In another session, debriefing attendees on the Executive Roundtable on Digital Humanities (note: the CNI has just released a report on digital scholarship centres), CNI Director Clifford Lynch mentioned that there weren’t as many calls for infrastructure from humanists. On Twitter, attendees wondered: how much do faculty need to know about infrastructure? Would such knowledge lead to a situation where everyone ended up arguing about the right sort of infrastructure, and nothing got done? One of my CLIR colleagues pointed out that many humanists are probably used to jury-rigging stuff, rather than trying to intervene in the system, and that rings true for me. But when Lynch said a few minutes later that many faculty “didn’t know how to think through constructing a project in a particular area,” I saw it as an indication that faculty need to know more about infrastructure than they generally do right now.

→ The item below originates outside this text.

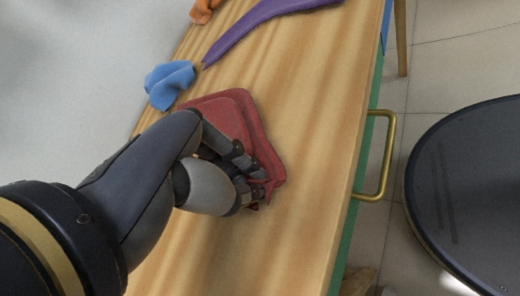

But what kind of knowledge about infrastructure do faculty (and staff) need? It’s too easy to jump to the conclusion that they need to be able to duplicate the knowledge of industry people, which leads to those sticky debates about whether digital humanists need to learn how to code.
I don’t have a good answer to that question tonight.

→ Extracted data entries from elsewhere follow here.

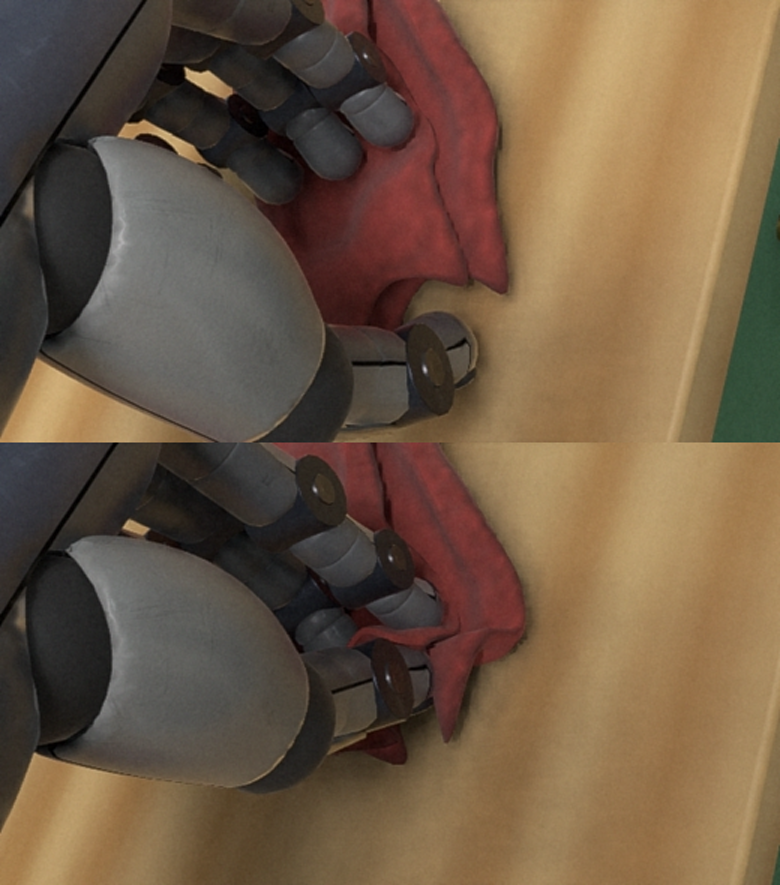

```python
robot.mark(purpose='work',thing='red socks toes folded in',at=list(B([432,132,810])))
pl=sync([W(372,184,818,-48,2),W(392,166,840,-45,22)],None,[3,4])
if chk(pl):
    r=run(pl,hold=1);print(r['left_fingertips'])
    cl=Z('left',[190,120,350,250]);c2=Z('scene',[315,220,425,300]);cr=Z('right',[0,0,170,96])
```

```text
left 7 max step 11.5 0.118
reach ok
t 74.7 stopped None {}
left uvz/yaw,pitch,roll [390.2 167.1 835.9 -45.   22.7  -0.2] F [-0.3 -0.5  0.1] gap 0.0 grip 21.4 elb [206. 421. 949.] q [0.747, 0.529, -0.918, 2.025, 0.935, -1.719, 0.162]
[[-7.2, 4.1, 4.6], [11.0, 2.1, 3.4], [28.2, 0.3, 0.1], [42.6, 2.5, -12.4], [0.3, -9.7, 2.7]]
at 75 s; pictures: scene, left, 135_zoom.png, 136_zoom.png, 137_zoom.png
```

In all these discussions, infrastructure tended to mean funding, or the presence of faculty/staff/DScentres — so, also the result of funding. In hindsight, though everyone seemed to be talking about infrastructure, or about working together, few sessions were talking directly about the two together, i.e. social infrastructure. The exception in sessions I attended was Adam Hyde’s talk about Project Tahi, a workflow application similar to Trello and Kanban, but with features developed specifically for academic journal editing. I’m still thinking about an assertion that Hyde made early on, which I’ll paraphrase: that collaboration isn’t just about divided labor, it’s about people working on the same thing at the same time. How often do today’s collaborations — especially collaborations in academia — achieve that?